Adolfo Flores Fragoso / [email protected]
Fue rescatada por el Doctor Efraín Castro Morales, único cronista vitalicio y emérito de la ciudad de Puebla.
Aún en vida, gran orientador y amigo de quien teclea en esta tarde nublada sobre estas cosas. “Crónica. Las Fiestas de Septiembre en México y Puebla (1869)”, de Ignacio Manuel Altamirano. Comparto tres párrafos de su autoría: “Pero de repente el tren se detuvo y dio fin a nuestras filosóficas reflexiones: estábamos en Apan (Hidalgo), que se divisa a poca distancia con su pequeña iglesia triste y fea, con sus caseríos sucios y con sus callecitas solitarias; ni un árbol hay en este pueblecito adonde no quisiéramos que nos confinaran porque nos moriríamos de tedio; ni un mal huertecillo, ni una enramada de calabazas ni de chayotes.

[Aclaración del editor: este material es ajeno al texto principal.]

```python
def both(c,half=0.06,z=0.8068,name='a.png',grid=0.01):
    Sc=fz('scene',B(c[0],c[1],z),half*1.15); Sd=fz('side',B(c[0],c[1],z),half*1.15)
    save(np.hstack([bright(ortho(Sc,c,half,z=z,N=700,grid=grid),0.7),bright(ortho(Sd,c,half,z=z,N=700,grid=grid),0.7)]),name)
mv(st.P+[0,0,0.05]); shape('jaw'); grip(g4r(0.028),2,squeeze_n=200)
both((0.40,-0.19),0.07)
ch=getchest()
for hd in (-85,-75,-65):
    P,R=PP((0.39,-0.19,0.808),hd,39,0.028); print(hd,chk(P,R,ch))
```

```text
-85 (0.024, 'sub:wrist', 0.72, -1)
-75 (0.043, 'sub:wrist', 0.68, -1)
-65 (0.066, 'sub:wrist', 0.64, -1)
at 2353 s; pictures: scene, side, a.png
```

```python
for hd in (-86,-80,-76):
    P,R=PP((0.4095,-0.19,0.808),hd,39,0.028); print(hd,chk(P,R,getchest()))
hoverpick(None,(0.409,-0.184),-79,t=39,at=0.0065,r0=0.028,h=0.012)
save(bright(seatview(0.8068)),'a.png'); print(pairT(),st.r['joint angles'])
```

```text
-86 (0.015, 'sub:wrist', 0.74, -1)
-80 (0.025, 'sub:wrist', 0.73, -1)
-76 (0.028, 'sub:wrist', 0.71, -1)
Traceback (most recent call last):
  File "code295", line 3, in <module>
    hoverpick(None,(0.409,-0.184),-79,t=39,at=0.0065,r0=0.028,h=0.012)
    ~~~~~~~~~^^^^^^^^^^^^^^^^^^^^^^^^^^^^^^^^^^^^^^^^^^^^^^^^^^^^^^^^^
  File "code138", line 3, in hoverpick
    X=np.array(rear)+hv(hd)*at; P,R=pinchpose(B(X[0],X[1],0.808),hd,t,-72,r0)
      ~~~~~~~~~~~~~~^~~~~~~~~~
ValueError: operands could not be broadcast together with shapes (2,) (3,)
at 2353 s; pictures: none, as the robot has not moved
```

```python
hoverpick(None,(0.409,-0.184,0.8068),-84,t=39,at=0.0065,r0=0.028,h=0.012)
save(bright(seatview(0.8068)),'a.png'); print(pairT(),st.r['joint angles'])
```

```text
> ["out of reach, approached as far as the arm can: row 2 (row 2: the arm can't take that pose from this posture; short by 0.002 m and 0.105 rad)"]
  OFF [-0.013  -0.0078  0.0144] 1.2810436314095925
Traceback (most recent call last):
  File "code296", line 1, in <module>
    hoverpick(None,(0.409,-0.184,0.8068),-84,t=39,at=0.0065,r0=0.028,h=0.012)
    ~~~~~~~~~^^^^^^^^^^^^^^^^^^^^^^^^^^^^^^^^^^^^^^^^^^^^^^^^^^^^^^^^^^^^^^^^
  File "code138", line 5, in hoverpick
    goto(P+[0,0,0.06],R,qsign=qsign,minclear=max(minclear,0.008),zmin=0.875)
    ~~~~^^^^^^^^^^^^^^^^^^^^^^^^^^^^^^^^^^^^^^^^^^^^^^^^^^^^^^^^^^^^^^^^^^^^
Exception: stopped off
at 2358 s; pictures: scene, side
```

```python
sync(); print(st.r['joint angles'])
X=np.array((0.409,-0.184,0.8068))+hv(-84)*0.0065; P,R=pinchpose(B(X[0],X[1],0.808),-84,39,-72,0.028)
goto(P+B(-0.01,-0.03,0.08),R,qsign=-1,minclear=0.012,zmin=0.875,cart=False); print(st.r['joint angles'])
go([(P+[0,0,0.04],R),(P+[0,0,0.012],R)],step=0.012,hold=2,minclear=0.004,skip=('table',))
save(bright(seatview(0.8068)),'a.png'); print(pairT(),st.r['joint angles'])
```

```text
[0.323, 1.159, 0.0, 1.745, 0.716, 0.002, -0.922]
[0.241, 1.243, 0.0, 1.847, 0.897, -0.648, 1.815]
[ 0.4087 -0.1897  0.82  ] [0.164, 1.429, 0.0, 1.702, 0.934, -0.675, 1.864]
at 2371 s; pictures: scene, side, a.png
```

Fuentes, Dios las dé; flores, sólo que se produzcan debajo de la tierra; francamente no sabemos qué diablos haya en este Apan tan polvoroso y tan lóbrego como un nido de hurones.
“Pero volviendo a la estación, solemne chasco nos habríamos llevado si no hubiéramos confortado nuestros estómagos con un regular almuerzo antes de meternos al tren. Sólo hay en el paradero de Apan una mala cantina con media docena de tortas conteniendo en su seno los mantenimientos del día anterior, aguardiente rasposo como un cepillo de ropa; y más allá, una barraca levantada sobre un montón de piedras, que contiene a una indígena fabricante de enchiladas y profesora de alquimia, pues convierte en chile, en masa, en cebolla y carne todo lo que encuentra a la mano; y aún así, fortuna es y grande poder conseguir de ella una de sus chalupas odoríferas, capaces de indigestar al padre Saturno.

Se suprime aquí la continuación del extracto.